This is a little bit of a mouthful but any help would be greatly appreciated.
I am building a linear accelerator similar to the one found on this site: http://www.scitoys.com/scitoys/scitoys/magnets/gauss.html This is for a physics 12 project with my friends, but only it is on a larger scale. The project involves launching a regular tennis ball as far as possible without using combustion or fuels. We are constructing it as follows: A copper pipe is cut in half to create the "grooved" barrel were the steel balls will roll. (We are using copper because it has a low coefficient for friction.) At one end is a compressed spring which will release the first steel ball towards the first magnet. (Magnets are 1.0" x .125" neodymium-iron-boron (NdFeB) rare-earth permanent magnets fixed between two washers for safety and enhanced strength.) There will be 5-6 magnets with an undetermined spacing between them. We are using 10-12 stainless steel balls with a diameter of 1.0" weighing at approximately 66.4g or 0.0664kg we think. This entire barrel will be placed in an aluminum pipe, also cut in half, so that the copper barrel will allow the last steel ball to preform an inelastic collision against the tennis ball directly (thus an oblige collision is avoided). Because of projectile motion we will be attempting to fire this at an angle (probably 45 degrees, or a little less if wind resistance occurs) to achieve a maximum distance.

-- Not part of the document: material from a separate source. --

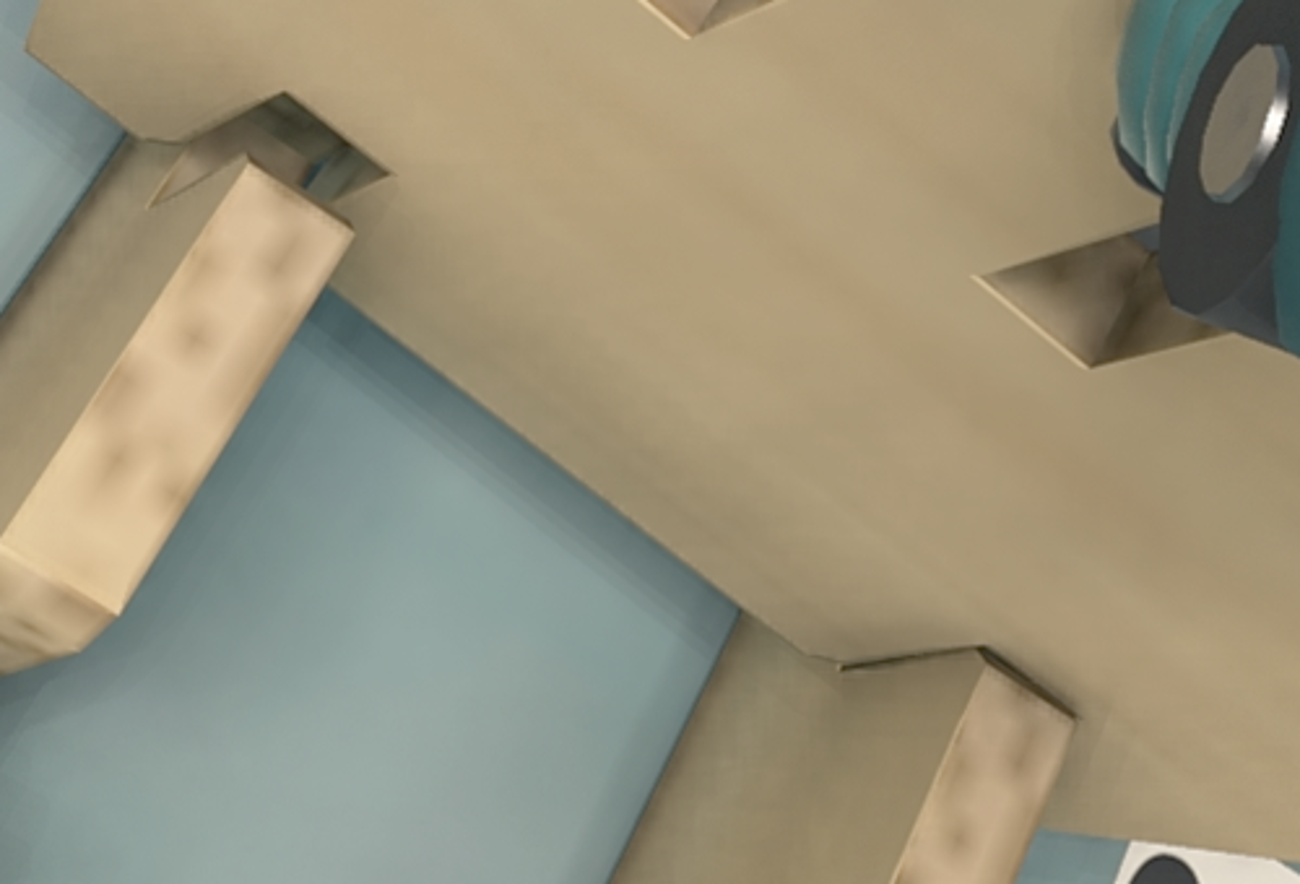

My questions are as follows: 1)How can we find the resultant velocity of the tennis ball(Please supply me with formulas I won't bother you with all the exact measurements, and besides I don't have all of them.)?
2)How can we calculate the pulling force of our magnets fields (in newtons) at a distance in meters?

For question 1:
A)I know that we need to find the spring constant (k) in (newton meters)of our spring using Hook's Law (F=kx) which is easily done.
B)Then we use (K) to find the Elastic Potential Energy for our spring (EPE=1/2kx^2) were (x) is the springs compression in meters, EPE is measured in joules.
C)Then we have to deal with Static Friction. (I need help here!)
D)Followed by drawing an incline plane problem at 45 degrees, where the Elastic Potential Energy is converted into Kinetic Energy (KE)(Both in joules). The kinetic energy and the attraction force of the magnet (this is where question 2 comes in) are pulling the steel ball up the slope after the spring system is released. The kinetic friction and acceleration due to gravity are pulling the ball down the slope and into the slope resulting in a loss of velocity. [Normal force is mgcos(45) {Where m is mass (kg) and g is gravity (9.8m/s)}]
E)When the ball does hit the magnet most of the kinetic energy is transferred to the furthest ball on the other side of the magnet, where it in turn overcomes static friction. (More static friction help needed!)
F)Another incline plan problem with KE and the 2nd magnets attraction force are pulling uphill. The acceleration due to gravity, kinetic friction, and 1st magnets attraction force slowing the velocity.
G)Parts E and F repeat until the inelastic collision of the last steel ball against the tennis ball where we dip into momentum. p=mv where p is momentum in (kgm/s), m is mass in (kg) and v is velocity (m/s). Because we have to objects (one at rest) we use the equation p=(m1)(v1)+(m2)(v2) were mass 2 is at rest (the tennis ball). Using momentum we then find the resulting velocity of the tennis ball!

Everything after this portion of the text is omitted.